И я оставляю его. Я, конечно, вернусь еще раз на улицу Папийон. Да, непременно. Вопреки тому, в чем он меня уверяет, старый бандит не все мне сказал. Я дам ему дозреть, а там посмотрим.
XII
На следующий день – воскресенье, и я устраиваю себе отдых. Продолжаю его и в понедельник, присоединяясь таким образом к работникам пищевой промышленности и парикмахерских. Я рассчитываю встретиться с Абрамом Розеном во вторник пополудни. В течение двух дней у него будет полная возможность поразмыслить, взвесить все "за" и "против" на его точнейших профессиональных весах. Этого более чем достаточно. Но получается так, что во вторник моё внимание привлекает один тип, которого я не знаю, но с которым приключилось несчастье.
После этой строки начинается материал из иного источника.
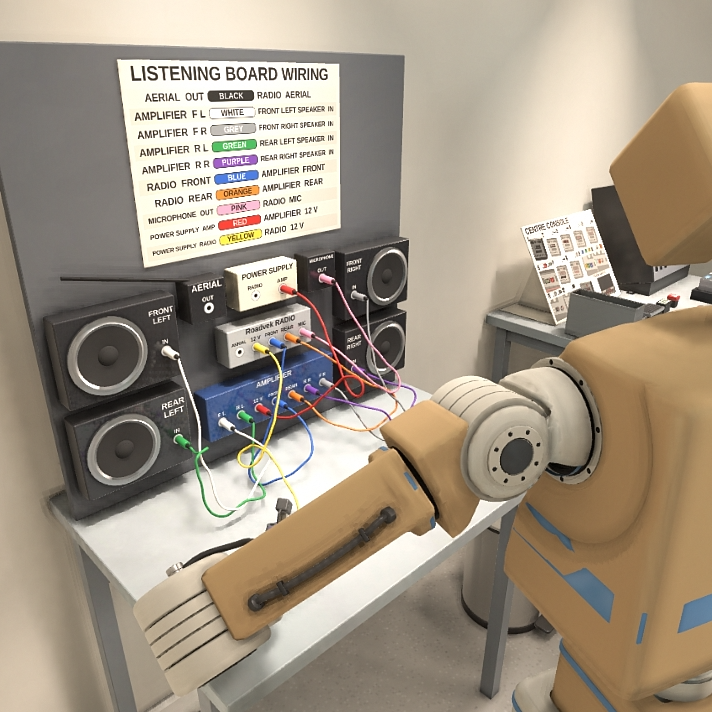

Эту новость сообщает мне крайне взволнованная Элен.
– Вы смотрели газеты?
– Нет.
Она протягивает мне целую кипу:
– На этот раз он не из пористого каучука.
– Кто он?
– Жмурик.
– Какой жмурик?
– Иван Костенко. Читайте...
Она показывает заметку, в которой я читаю, что накануне Иван Костенко, смазчик лифтов в галерее Лафайет, упал и разбился насмерть в шахте, где он работал.
– Ну и что?
– Это русский.
– Хрущев тоже русский, и он как раз произнес речь в минувшее воскресенье...
Она пожимает плечами:
– "Крепюскюль", который находится вне конкуренции в области происшествий благодаря заботам нашего приятеля Марка Ковета, распространяется на этот счет по больше своих собратьев. С фотографиями и прочими атрибутами, естественно. Вот вам "Крепю".
Под заголовком "Смазчик лифтов" помещены две фотографии одного и того же человека в разные этапы его жизни. На первой он еще молод и носит военную форму. На другой – старше и в гражданском.